In place of the ending of the “carried interest” loophole, the Democrats inserted a 1 percent excise tax on stock buybacks, estimated to produce $74 billion in tax revenues over 10 years. The Wall Street Journal published an article last week headlined “Plan Isn’t Expected to Affect Buybacks,” citing various finance analysts who predicted the small fee would not dampen the enthusiasm of companies for purchasing their own stock, a parasitic use of profits to drive up the portfolios of big investors and the compensation packages of executives. Last quarter, in the midst of soaring consumer prices and shortages, US stock buybacks hit a record of $281 billion.

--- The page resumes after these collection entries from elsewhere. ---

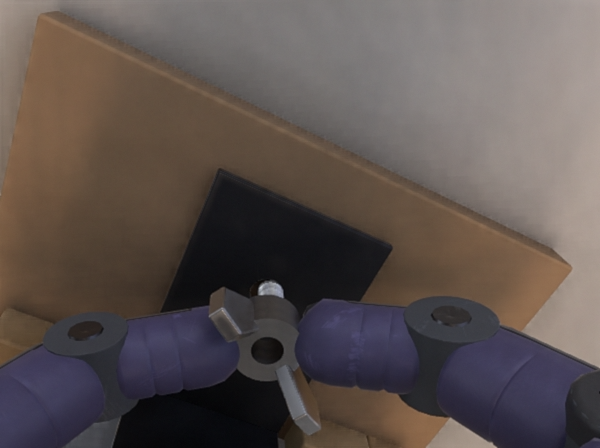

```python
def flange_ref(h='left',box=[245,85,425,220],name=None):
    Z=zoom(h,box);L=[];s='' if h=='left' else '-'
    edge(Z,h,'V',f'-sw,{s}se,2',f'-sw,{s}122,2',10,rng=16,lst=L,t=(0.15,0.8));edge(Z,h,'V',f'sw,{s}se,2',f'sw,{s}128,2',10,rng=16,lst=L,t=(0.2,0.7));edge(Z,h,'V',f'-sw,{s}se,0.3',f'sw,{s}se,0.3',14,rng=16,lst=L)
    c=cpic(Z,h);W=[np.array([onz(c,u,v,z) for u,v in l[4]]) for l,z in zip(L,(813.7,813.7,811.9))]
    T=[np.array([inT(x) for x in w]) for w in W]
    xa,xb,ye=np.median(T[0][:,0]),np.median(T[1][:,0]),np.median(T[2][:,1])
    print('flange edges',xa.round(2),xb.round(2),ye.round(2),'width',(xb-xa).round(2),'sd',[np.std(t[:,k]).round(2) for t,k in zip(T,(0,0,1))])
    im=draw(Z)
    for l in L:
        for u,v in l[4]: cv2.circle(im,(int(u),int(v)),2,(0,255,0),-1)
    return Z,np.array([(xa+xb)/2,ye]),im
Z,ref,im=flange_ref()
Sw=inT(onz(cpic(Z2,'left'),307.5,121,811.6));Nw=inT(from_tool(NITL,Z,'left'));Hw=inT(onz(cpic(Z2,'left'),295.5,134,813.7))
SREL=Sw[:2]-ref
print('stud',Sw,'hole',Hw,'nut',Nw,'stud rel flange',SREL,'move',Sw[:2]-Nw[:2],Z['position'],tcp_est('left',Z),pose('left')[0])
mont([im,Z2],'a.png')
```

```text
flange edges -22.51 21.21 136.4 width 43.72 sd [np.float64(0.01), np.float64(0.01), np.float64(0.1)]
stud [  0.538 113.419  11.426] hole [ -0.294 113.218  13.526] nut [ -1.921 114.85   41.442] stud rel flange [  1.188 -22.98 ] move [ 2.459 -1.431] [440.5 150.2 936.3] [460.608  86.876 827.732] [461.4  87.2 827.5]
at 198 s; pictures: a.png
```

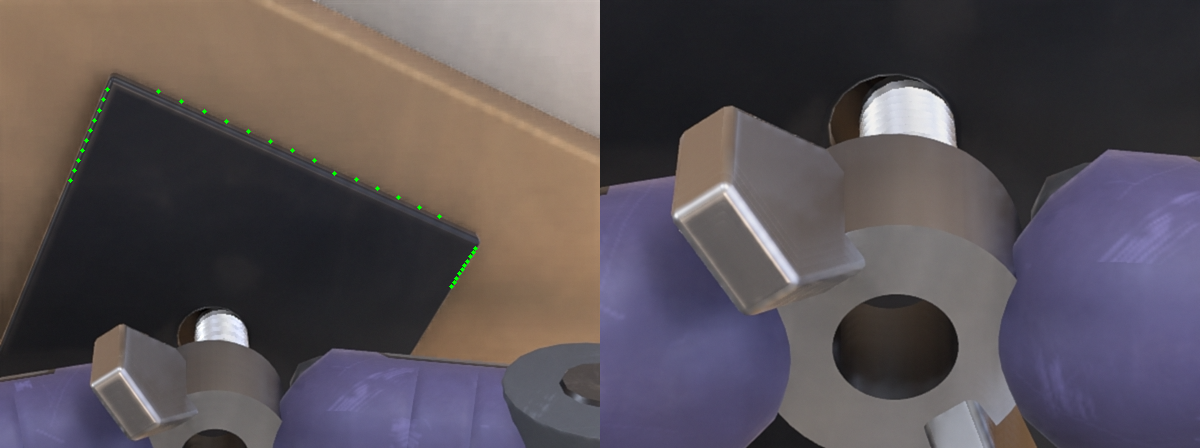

Every one of the so-called “progressive” Democrats in the House voted for this miserable pro-corporate bill. Representative Pramila Jayapal of Washington, the chairwoman of the Congressional Progressive Caucus, said in a statement: “While we are heartbroken to see several essential pieces on the care economy, housing and immigration left on the cutting room floor…we know that the Inflation Reduction Act takes real steps forward on key progressive priorities.”

Ayanna Pressley of Massachusetts, a member of the so-called “Squad,” said, “While our work is unfinished—on paid leave, housing, disability justice, immigration, the care economy, environmental justice and more—this bill is historic and desperately needed. This is one more example of progressives pressing in support of the President’s agenda and the Biden White House delivering. …”

Ilhan Omar of Minnesota, another Squad member who is backed by the Democratic Socialists of America (DSA), called the bill a “massive step forward.”